Holy shit.....
Tuesday was one of the scariest, most alone days of my life. Having survived an extra shift at the hospital, not feeling well.... by 830 AM Tuesday I knew something was terribly wrong. I called the Clinic, asking if I could get in, should just go to the ED or ???? Kim said come in.... be here in 45 minutes...no wait...while we where talking someone else grabbed that appointment.... be here in 1 hour 45 minutes..... I cried.... I laid in my bed and cried... for the entire time. Last time this occurred I was in the hospital for FIVE.... yes Five days.... no fricken way..... and I was out of work for 6 weeks.... Oh hell no.....
Kim assured me it had returned... after 13 years.... ughhhhhhh.... see a surgeon on Wednesday.... DO NOT WORK TONIGHT....( damn I think my doctor knows me too well) and here.... start on these antibiotics and pain meds.

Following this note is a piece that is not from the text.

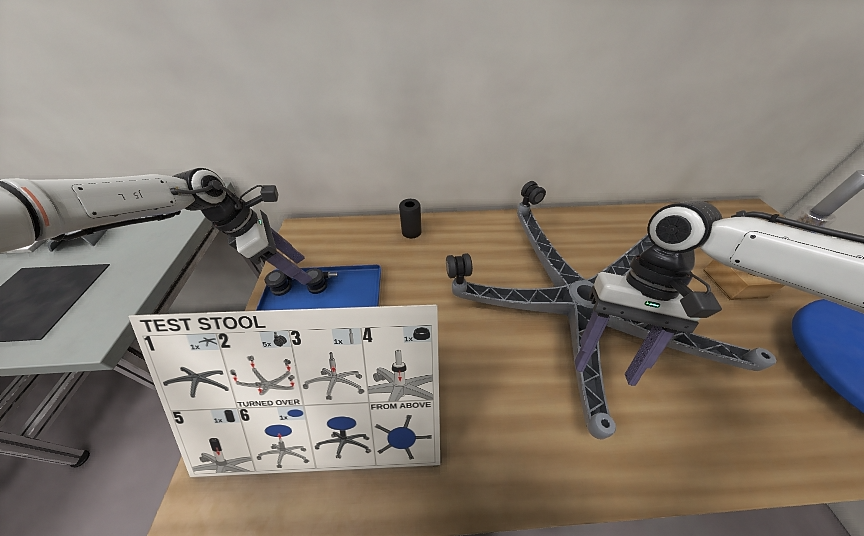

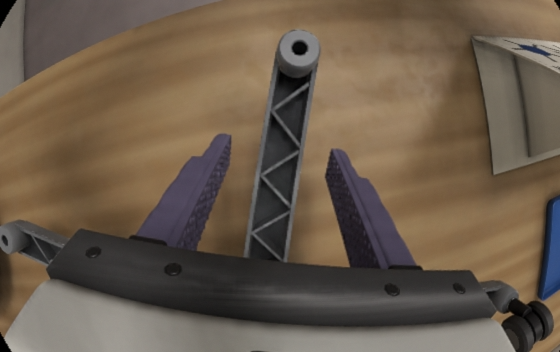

Well.... overnight the abscess ruptured..... ewwwwww.....
but the good news ... according to the surgeon....the rupture was "clean"... no 'brain' surgery.... for now.

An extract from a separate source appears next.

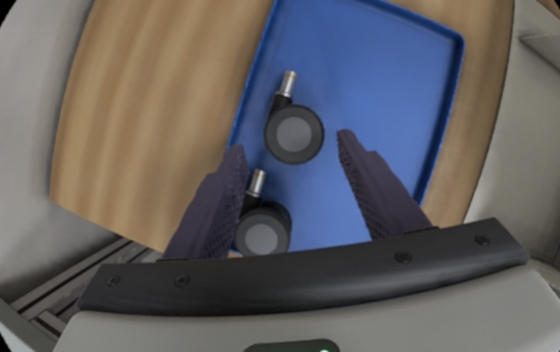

10 days of antibiotics and reevaluate in three months.... by then the tract should be clean and 'calm'.... most likely beast is over the course of thirteen years a fistula developed and will need to be "taken care of"....
my family.... I Love you all.... I cried to each of you.... Especially Cheri.... boy is this going to be a session for my therapist this week or what!!!
Now.... my f---ing washing machine has decided this is the week to quit working.... full of water no less.... and full of jeans.... like the heaviest possible load of laundry there is..... grrrrrr.....I'll get it fixed next week.... Next week... ttd week... no excuses.... I start my long weeks off next week.... well.... it sort of already started.... but it restarts for the summer..... 12 weeks of short work weeks.... wooohooooo..... and a little tighter paychecks.... but .... it will be worth it....the peace of mind of enjoying the summer...
so... when it rains in my world... it dumps all over me.... but despite being alone and desperate and distraught and stressed and scared and all that..... somehow... by the grace of God.... I came out if it.... maybe this was just a test to prove... that I can cope.... well.... mostly cope..... on my own with lots of help.... I need to do this..... I need to learn that i can live..... that I can survive.... that I will be OK....
1 comment:
You will survive! We love you and you are in my thoughts!